In the Thick of Surrender by Anonymous
The surrender has happened. The story will feel unresolved. That’s because it is. Our surrender story does not tie up with a neat little bow-- at least not yet. We are in the thick of our surrender. But… the Lord already told me that everything was going to be ok. And I believe Him.
It was one year ago the Lord told us to sell our house. Our “forever” home we had lived in for 2.5 years. The one we had envisioned growing old in. The one that we had poured countless of hours into painting the walls, adding landscaping and meticulously decorating each room. The one that had 5 bedrooms just in case we would have more children. The one with the view and the lot to die for with the best neighbors and tight at the end of the cul-de-sac. He told us to sell that house.
So for one year, we worked tirelessly to “fix it up” completely so it would be turn-key… in other words, perfect. We had hopes that when it was time to sell, we could make money in return.
Within that year another thing became very apparent. Our finances were a mess. It became obvious to us that we needed to sell the house because it was too much-- too big, too expensive and leaving us way too close on our margins. In fact, we felt like we were living outside the borders which the Lord provided. And in that year, the expenses added up and with that, our debt. At times, our bank account would get as low as $200, but the truth was our credit cards were growing and growing. With unexpected expenses like a new furnace, medical deductibles, a new start-up business that promised to make money and the home improvement costs… we had to sell the house.
I knew we were going to obey God and sell the house. But, I shifted my thinking about the house long before it went on the market. I knew if was not meant for us and I started praying for the people that we were fixing the house for. I prayed it would be a family and I have covered that family in prayer for awhile now.
But the truth is, I knew we needed huge prayers, too. Our overall debt had creeped up to $40,000. What we needed was more than the selling of our house… we needed a miracle.
In the meantime, I felt like the Lord was silent. Yes, we knew to sell the house, but that was the last thing we heard Him say one year ago. I prayed fervently, “Where do you want us to live? Where should we move? What should we do when we get there?” I heard nothing. I was worried we were considering a cross-country move on our own accord and not hearing from God. I wanted Him to tell me He was behind us. That we were meant to be somewhere. But nothing.
One Sunday, I asked my small group, "please pray that He speaks to me.
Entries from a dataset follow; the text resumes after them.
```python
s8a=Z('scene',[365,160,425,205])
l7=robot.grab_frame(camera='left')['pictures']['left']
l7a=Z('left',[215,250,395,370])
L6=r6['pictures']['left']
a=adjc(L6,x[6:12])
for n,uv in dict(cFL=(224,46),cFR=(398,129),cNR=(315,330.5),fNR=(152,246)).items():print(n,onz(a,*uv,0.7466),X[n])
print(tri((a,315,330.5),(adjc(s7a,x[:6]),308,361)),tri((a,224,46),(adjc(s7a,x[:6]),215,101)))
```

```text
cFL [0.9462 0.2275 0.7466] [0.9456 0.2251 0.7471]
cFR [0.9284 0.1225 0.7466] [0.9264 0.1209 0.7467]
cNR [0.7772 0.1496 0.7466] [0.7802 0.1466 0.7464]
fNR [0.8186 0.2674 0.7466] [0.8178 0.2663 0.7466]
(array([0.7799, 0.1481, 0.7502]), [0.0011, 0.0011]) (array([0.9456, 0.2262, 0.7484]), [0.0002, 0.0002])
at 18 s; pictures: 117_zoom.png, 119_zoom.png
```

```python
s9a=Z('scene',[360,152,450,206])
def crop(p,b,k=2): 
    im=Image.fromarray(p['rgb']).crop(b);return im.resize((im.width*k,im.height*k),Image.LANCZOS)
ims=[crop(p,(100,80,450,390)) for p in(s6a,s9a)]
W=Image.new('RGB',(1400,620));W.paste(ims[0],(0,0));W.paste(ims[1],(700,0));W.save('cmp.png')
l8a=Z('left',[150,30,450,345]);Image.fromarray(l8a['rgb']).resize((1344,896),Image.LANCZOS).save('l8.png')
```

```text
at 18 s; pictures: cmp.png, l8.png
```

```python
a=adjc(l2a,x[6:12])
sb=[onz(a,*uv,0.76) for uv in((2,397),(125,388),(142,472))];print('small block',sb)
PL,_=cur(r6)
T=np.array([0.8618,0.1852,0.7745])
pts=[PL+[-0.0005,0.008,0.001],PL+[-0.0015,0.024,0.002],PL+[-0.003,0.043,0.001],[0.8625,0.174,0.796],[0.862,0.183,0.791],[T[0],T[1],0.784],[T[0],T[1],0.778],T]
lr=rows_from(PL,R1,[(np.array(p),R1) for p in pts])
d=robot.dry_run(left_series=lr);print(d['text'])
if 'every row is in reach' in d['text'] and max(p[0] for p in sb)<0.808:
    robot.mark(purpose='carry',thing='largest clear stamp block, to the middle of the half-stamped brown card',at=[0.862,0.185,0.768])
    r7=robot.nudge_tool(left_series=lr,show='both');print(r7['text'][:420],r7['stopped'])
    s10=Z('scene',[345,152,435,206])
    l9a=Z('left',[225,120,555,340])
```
Please pray around us that our hearts can be led." My husband wasn’t there… he had already left to go cross-country for a work trip. When he left, I felt uneasy about something… I was worried about his job. His job that he had for 10 years. His job where he worked from home and could live anywhere. His job where they loved him and promised him a huge bonus in a few months. The worry was unwarranted and in my nervousness, my “losing your job” joke even went unnoticed.
On Monday, I spoke to my husband and I knew something was wrong but he said nothing. By the next morning, he called me to tell me that his job was in jeopardy. He didn’t know details because he wasn’t even supposed to know. But he found out, and we were given one week to emotionally prepare for what would hit his other co-workers as a blind slide.
The reality was, our house was going up for sale the following Monday. His company was set to sell off the entire product, along with all of their jobs, on the exact same day.
It was almost too much to handle-- The stress of not knowing about the future of his job and the stress of entering the unpredictable circus of selling your home.
There was only one thing to do… surrender it all. As a follower of Jesus, I try to pick up the cross each and every day in my walk. But there are always strongholds that take root that need a desperate situation in order to die to self and completely surrender. I started my 21 day Daniel fast that Monday-- the same day my husband did indeed lose his job. I prayed circles, breath prayers, in depth prayers, in the tub and in the car and even while my children screaming in the background. I was in the Word and clutching to anything else I could grab onto that could be from Him. I would worship every chance I got. And He wasn’t silent anymore. I knew everything was going to be ok because He told me so. I had this incredible sense of peace that did not make sense. We went ahead with our plans and we were convinced that it was going to all work out. In the meantime, we were praising the Lord for the impeccable timing of it all.
We went back and forth with our realtor about the asking price of our house. We finally decided to go against her wishes and we listed high. We packed up the house for the weekend and headed out hoping there would be showings and a successful open house. Less than 48 hours after we listed, we received a full-price offer! Not only would this allow us to pay off our debt, it would allow us to have over $40,000 to put in a savings account.
Although there are about 10 more steps to go in the process before our house is closed, we feel like God is already creating a miracle. And we already know He will provide. We have faith about the job search and feel good about handing it all over to God.
This is just one of my surrender stories… I have many. I keep surrendering, and I pray I always will.